Torture and abuse in Egypt's prisons fuel Islamic State recruitment, rights group says
Torture and abuse inside Egypt's prison system are helping fuel the recruitment of inmates to the Islamic State (IS) group, a US-based rights group has said.
Human Rights First said in a report published on Thursday that recruitment by IS members went unchecked by Egyptian authorities, with IS exploiting inmates' pain and grievances towards the Egyptian government.
The Washington-based rights group drew on testimonies from prisoners released between 2019 and 2021 and found that all of the inmates it interviewed had witnessed someone who was recruited by the militant group.
"The authorities are creating ticking time bombs by allowing this," one prisoner told Human Rights First.
"I know of three guys who when they arrived in prison weren't radical. They joined ISIS in prison. When they were released, two went to fight for ISIS in Sinai and one was killed fighting in Syria," the prisoner added, using another name for the IS group.
A decade-old insurgency in North Sinai escalated in 2013 when the Egyptian military overthrew the country's first democratically elected President Mohamed Morsi.
Capitalising on the political turmoil that has ensued since, armed groups have stepped up attacks on troops and police in the Sinai Peninsula and have also used the territory as a launchpad to strike elsewhere in Egypt.
'US policy is enabling ISIS to grow inside Egypt's prison system'
- Brian Dooley, Human Rights First
According to Human Rights Watch, at least 3,076 alleged militants have been killed in the ongoing security campaign, but the region has remained largely cut off to journalists, making the compilation of independent casualty figures almost impossible.
Since seizing power, President Abdel Fattah el-Sisi has embarked on an unrelenting crackdown on dissent, targeting activists, journalists, and doctors who criticised the government's handling of the Covid-19 crisis and even TikTok influencers.
Human rights groups estimate that more than 60,000 people have been jailed, with death sentences having risen three-fold.

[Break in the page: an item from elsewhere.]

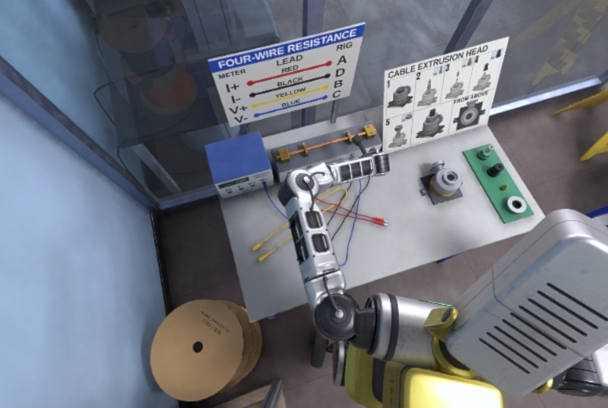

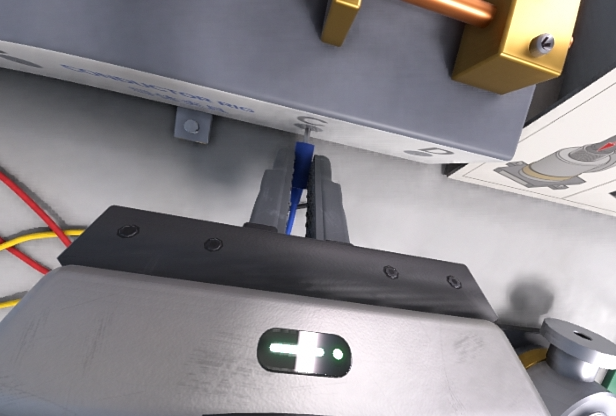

Prisoners told Human Rights First that one of the main motivations for joining IS was to seek revenge against the Egyptian authorities. Some also joined because of the protection members of the militant group received while in the prison system.
Youssef*, a former inmate released earlier this year, said that IS members were free to mix with young, disenfranchised prisoners who are regularly tortured.
"What is a catastrophe is that authorities have not separated the prisoners connected to real cases of terrorism from those who simply oppose the regime on political grounds," he said.
"I have never seen the prison authorities interfere to prevent this from happening," he added.
US support to Egypt
Human Rights First said one of the causes for the continuing abuses was the unfettered support, both politically and through military aid, the United States gives Egypt.
"The Biden administration has said it is 'putting human rights at the center of US foreign policy,' but in Egypt, it seems to be ignoring a dictatorship's human rights abuses that manufacture terrorists in their prisons," Brian Dooley, senior advisor to Human Rights First and author of the report, said in a statement.
"Torture is rife in Egypt’s jails, and this abuse helps in the radicalization of angry prisoners looking for revenge against the authorities.
"By plying the Egyptian government with arms and political support, US policy is enabling ISIS to grow inside Egypt’s prison system. When the Biden administration takes on extremists, it will to some degree be taking on its own creation."
Washington gives more than $1bn in military aid to Egypt every year. Congress has imposed human rights conditions on $300m of that aid. However, the previous administrations of Barack Obama and Donald Trump issued national security waivers to override the conditions.
The State Department is set to decide whether to halt the $300m in assistance or to issue another national security waiver.
Department Spokesman Ned Price said in a news briefing with reporters this week that human rights are considered when making the decision to continue aid, but would not comment further on funding.
Many rights groups have chided the Biden administration for not taking concrete actions against Cairo's human rights abuses, saying that the president is continuing a "blank check" policy that Biden had promised to end.
"The easiest thing - the lowest hanging fruit - they can do is suspend $300 million because of Egypt's inability to meet the conditions set by Congress to continue US aid," Raed Jarrar, advocacy director at Democracy for the Arab World Now (DAWN), previously told Middle East Eye.